2 Theorie und Hypothesen H1 und H2
Der deutsche Staat als Träger des Beamtentums gilt in Deutschland als einer der größten, attraktivsten und sichersten Arbeitgeber. Ein Beamter ist praktisch unkündbar, hat ein stetiges Festgehalt und im Jahr 2016 arbeiteten über 1,5 Millionen Beamte für den Bund (Statista 2017). Gerade in Zeiten der wirtschaftlichen Unsicherheit ist daher anzunehmen, dass viele Menschen als Beamte arbeiten möchten.
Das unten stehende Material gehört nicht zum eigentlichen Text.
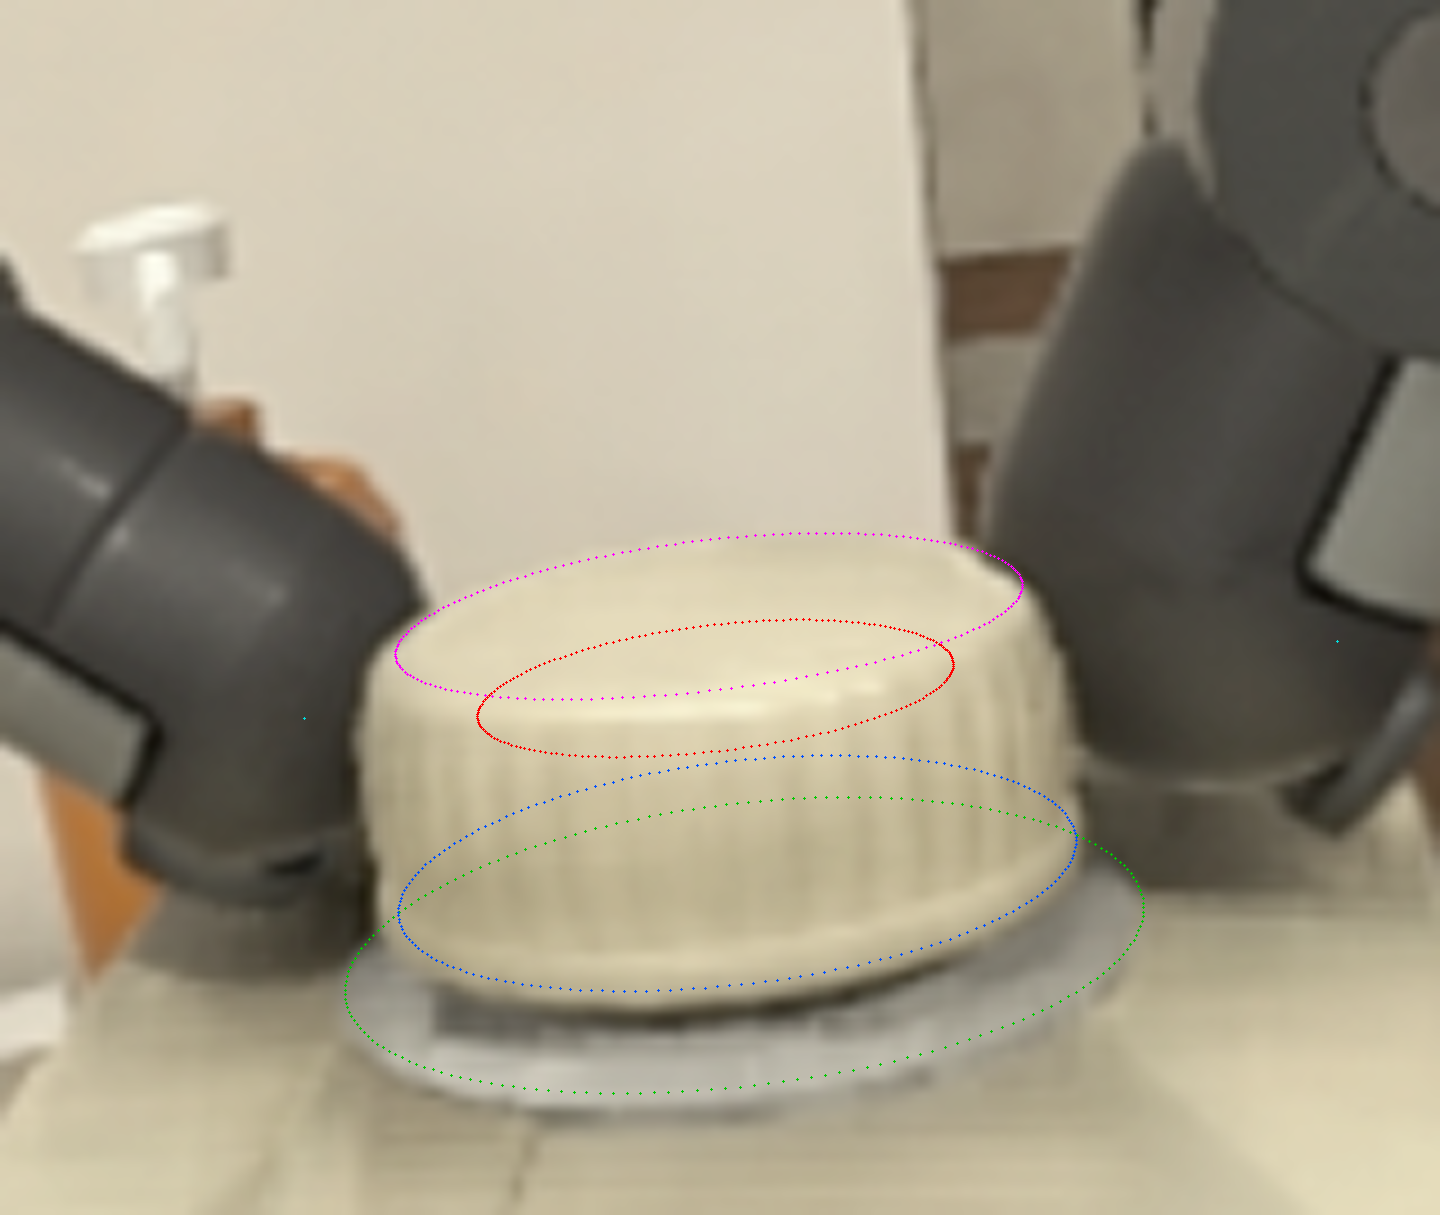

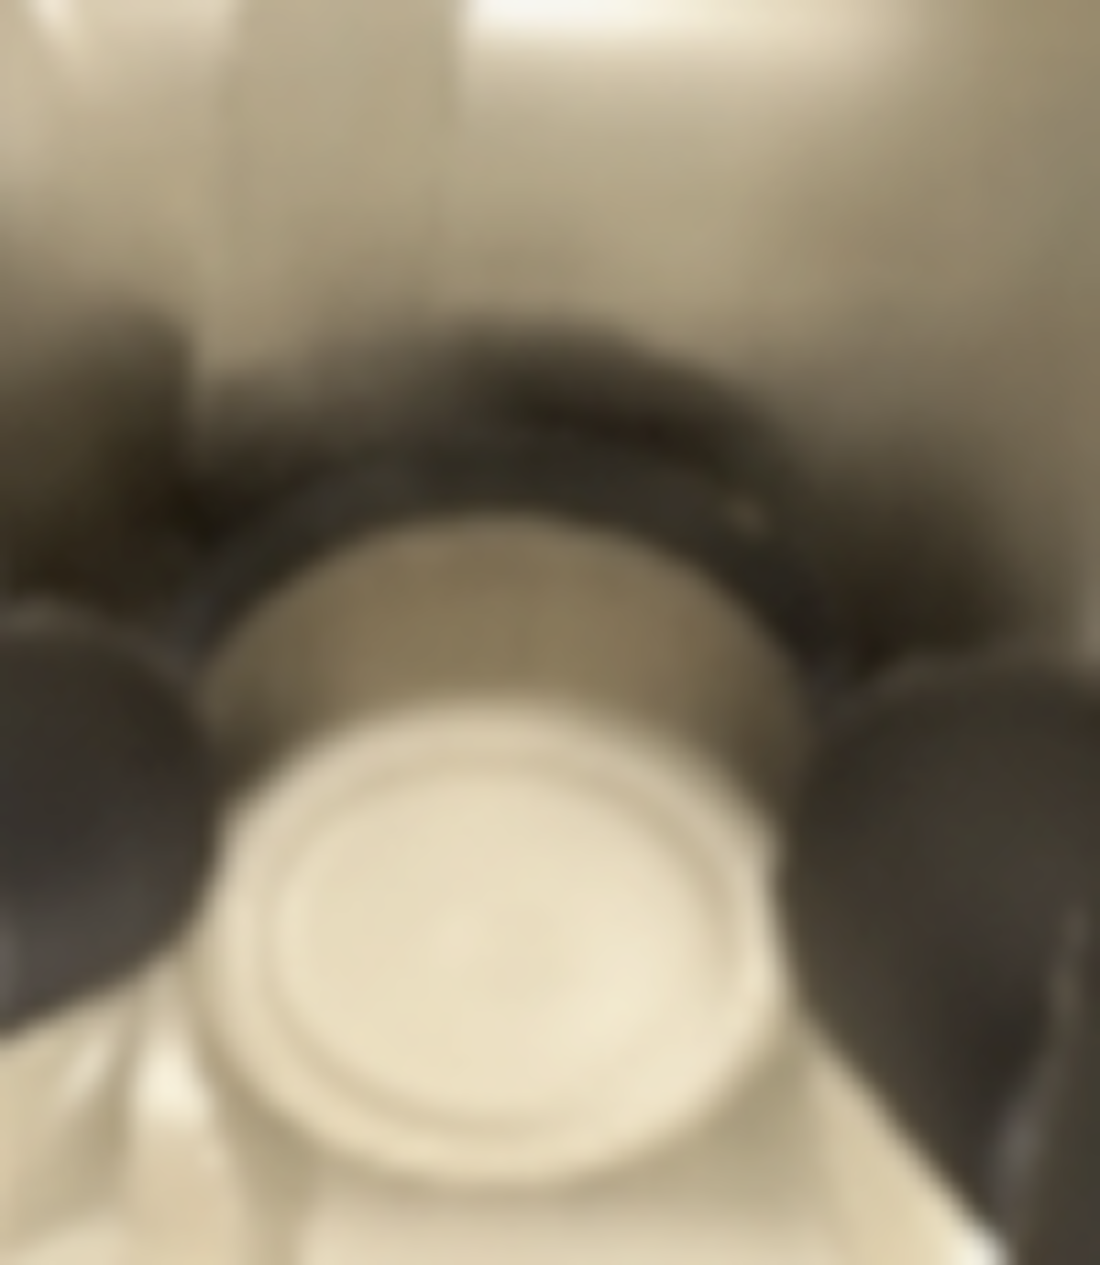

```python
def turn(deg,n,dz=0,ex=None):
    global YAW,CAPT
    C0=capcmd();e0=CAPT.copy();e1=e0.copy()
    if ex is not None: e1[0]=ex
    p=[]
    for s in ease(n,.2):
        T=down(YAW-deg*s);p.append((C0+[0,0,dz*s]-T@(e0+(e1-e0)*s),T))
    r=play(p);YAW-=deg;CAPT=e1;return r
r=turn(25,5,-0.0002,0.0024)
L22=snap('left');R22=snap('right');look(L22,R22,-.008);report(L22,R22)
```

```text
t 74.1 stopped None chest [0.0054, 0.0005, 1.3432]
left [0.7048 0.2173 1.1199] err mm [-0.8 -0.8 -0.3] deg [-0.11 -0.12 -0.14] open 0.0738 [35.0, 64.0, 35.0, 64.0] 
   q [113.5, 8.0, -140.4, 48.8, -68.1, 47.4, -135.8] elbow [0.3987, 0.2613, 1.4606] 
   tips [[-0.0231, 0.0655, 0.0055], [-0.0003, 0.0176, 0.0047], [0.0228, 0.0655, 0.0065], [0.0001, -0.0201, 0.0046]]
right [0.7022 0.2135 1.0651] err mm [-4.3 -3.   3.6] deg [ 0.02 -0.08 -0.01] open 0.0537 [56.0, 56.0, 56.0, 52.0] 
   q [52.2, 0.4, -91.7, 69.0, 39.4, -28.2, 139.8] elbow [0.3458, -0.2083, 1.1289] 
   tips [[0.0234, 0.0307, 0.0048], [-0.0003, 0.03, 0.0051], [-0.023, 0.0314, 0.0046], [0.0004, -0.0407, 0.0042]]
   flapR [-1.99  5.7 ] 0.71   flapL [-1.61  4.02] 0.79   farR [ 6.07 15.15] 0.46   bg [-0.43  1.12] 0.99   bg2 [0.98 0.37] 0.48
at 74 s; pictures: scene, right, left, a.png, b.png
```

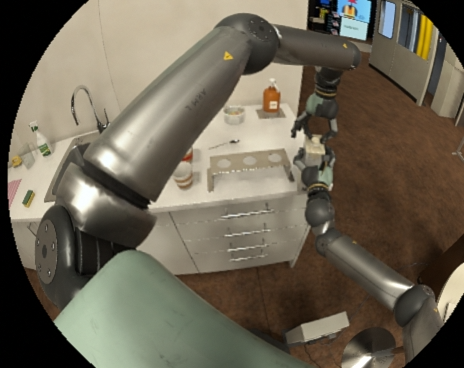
Piercings als ehemals außergewöhnliche Darstellung der Körperkunst sollten dabei heutzutage keine Hürde mehr darstellen, soweit sie nicht aus jobspezifischen Gründen, wie etwa strengen Hygienevorschriften, nicht getragen werden dürfen. Dennoch sind im Beamtentum kaum Beamte mit sichtbaren Piercings anzutreffen – aus welchem Grund? Aus diesem Gedankengang entstand eine Annahme auf Basis der Theorie der wortwörtlich unmittelbaren Diskriminierung (Gomolla 2010: 62), die lautet: „Offensichtlich gepiercte Bewerber werden bei der Personalauswahl im Beamtentum benachteiligt“, was an der Anzahl der Einladungen zu Vorstellungsgesprächen überprüft werden soll.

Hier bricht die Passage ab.